その衝撃によって瓦礫が崩れて、俺と集、ガイたちとで分断されてしまう。
「くっ....」
「.....行け、シュウ!そいつを絶対に手放すな!今度こそ守ってみせろ!!」
集が走り出す。その顔を見るが覚悟を決めた顔だ。そのあとを俺は追って行く。
集が急に走るのをやめる。
「あっ....」
「どうしたんだよ、集?」
集の視線の先にはいのりがいた。
「いのりさ....」
その前にはエンドレイブが2体。
集は物陰にまた隠れてしまう。
「また、逃げるのか、集?」
「壊?」
「.....こんな、俺で言い分けない」
「好きなようにやれよ、集。俺はお前について行く」
「うぉぉぉお!!!」
集はいきなり走り出す。
「そんな急にとは言ってないぞ、集」
集はフェンスを乗り越えていのりの元へ向かう。
「いのりさん!」
エンドレイブがいのりに銃口を向ける。
「うわぁぁあぁあぁ!!」
集は走る、いのりの元へ。
「やめろぉぉぉおぉぉおっ!!!」
「集ぅぅうぅうっ!!!」
間に合わなかった。
いのりと集はエンドレイブが打った銃弾が起こした煙に消えた。
「う....うそだろ。うっ.....」
右腕がうずき出す。いつのまにか包帯が取れて俺の右腕が出てきてしまっていた。俺の右腕は金属の結晶が腕の形をしていると思わせる右腕だ。
急なことだ煙から一筋の光が空に向かいのびる。
「なっ、なんだ!?」
煙の中をよく見るといのりと集はちゃんと生きている。
だが、いのりは気絶している。集は右手に長剣を握っている。
「なっ、何だよあれ?」
その瞬間、俺の右腕が光に包まれる。
「うっ.....一体、これは?はっ.....!?」
俺の右手の中に持ち手が金属の結晶で作られており、その先にのびる長身の刃。まるで処刑剣のような姿である。
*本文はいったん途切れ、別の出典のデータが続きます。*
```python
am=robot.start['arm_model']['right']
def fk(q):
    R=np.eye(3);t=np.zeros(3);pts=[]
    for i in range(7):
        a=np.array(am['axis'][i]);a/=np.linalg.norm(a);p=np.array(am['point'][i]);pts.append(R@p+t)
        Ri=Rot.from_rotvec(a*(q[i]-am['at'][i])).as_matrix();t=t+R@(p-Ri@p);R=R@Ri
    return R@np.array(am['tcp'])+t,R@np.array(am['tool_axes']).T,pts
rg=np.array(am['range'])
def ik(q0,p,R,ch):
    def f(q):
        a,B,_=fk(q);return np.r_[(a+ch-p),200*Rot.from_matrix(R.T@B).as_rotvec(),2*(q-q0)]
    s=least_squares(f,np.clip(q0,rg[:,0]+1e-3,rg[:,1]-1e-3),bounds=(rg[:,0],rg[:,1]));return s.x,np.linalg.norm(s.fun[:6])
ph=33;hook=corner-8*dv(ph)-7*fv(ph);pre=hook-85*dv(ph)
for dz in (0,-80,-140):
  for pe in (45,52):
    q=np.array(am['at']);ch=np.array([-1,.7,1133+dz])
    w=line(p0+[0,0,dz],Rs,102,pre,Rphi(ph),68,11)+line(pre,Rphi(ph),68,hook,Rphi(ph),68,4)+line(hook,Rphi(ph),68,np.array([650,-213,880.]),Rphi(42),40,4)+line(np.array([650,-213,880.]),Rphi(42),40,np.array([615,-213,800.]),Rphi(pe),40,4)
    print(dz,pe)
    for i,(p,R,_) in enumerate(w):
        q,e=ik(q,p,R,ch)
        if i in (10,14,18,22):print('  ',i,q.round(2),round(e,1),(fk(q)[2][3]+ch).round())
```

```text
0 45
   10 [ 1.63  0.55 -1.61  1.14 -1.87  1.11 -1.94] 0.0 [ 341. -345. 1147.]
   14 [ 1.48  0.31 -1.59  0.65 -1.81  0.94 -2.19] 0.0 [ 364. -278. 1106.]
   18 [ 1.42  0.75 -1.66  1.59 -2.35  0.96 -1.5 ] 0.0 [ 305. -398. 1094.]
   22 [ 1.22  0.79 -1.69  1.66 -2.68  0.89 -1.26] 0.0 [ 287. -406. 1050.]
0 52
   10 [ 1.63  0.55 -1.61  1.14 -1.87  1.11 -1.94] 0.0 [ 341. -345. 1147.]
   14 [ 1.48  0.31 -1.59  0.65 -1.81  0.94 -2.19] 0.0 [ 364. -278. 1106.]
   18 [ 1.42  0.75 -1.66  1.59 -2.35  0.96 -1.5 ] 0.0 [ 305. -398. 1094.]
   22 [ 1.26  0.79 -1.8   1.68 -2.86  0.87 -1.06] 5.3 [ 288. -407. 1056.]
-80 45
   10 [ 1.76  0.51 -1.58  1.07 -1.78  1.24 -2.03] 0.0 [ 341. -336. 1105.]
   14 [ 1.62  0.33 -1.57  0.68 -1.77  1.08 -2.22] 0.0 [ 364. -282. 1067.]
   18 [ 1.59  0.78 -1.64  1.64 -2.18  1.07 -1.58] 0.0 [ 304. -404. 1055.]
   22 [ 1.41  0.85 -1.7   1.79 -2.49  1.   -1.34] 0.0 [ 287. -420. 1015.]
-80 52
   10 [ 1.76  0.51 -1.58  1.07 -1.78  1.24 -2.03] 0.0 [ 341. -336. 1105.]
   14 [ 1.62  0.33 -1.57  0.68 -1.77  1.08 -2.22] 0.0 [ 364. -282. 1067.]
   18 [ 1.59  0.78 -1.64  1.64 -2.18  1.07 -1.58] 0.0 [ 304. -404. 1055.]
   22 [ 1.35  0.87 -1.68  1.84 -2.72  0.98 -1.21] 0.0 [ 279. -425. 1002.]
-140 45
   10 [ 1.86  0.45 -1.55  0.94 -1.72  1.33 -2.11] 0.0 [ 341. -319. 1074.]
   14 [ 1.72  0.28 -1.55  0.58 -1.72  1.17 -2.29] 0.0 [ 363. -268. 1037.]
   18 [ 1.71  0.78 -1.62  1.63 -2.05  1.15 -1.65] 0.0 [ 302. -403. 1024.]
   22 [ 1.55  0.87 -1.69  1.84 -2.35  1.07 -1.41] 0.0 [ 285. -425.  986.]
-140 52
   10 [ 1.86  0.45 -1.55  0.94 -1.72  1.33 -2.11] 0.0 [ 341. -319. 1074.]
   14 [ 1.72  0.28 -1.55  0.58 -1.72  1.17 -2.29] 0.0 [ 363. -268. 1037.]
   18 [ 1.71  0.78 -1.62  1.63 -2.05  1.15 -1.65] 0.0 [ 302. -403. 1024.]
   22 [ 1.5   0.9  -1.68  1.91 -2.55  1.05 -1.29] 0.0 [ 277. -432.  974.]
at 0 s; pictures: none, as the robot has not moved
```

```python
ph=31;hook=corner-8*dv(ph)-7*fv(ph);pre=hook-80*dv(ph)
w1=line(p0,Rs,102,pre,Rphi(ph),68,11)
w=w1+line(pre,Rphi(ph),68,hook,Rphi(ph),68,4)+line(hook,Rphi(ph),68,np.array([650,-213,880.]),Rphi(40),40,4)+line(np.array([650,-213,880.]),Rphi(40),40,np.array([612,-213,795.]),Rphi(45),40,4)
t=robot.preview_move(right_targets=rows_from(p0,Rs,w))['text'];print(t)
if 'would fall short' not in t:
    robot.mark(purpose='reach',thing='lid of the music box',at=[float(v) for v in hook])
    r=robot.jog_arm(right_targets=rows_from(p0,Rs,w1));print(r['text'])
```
驚きはそれだけではなかった。俺の右腕は普通の人間の右腕に戻っていたのだ。
「まっ、待って....」
集の声がするととにミサイルがこちらに飛んでくる。
「マジかよ!?」
そのミサイルごとブった切る。
「ああぁぁああぁぁああぁっ!!!」
向こうを見ると集はエンドレイブへ向かい剣を振り下ろす。
エンドレイブは剣で斬られ爆発する。
もう一体のエンドレイブがミサイルを集に向けて打つ。
「うっ、うわあああ!!」
「集、伏せろぉぉぉ!!」
集は伏せるどころか紋章を踏み台にして、空中に逃げる。
ーーまぁ、充分だ。
処刑剣を一振り.....処刑剣から斬撃が放たれミサイルが全て爆発する。
「これで、終わりだ!!」
処刑剣でエンドレイブを一突きで突き刺す。
激しい爆発音。
「いのりさん!」
「大丈夫か、集、いのり?」
集の剣と俺の剣が姿を消す。
「....なん、なんだ。剣が....戻った....!?」
「とりあえず、大丈夫みたいだな」
ふぅーっ、一息つくといつのまにか俺の右腕は金属の結晶に戻っていた。
「戻っちまった」
『オウマ シュウ!とそこにいる奴!15秒やる。いのりを回収して離脱しろ』
これが、俺の.....いや、俺たちの物語の始まりだ。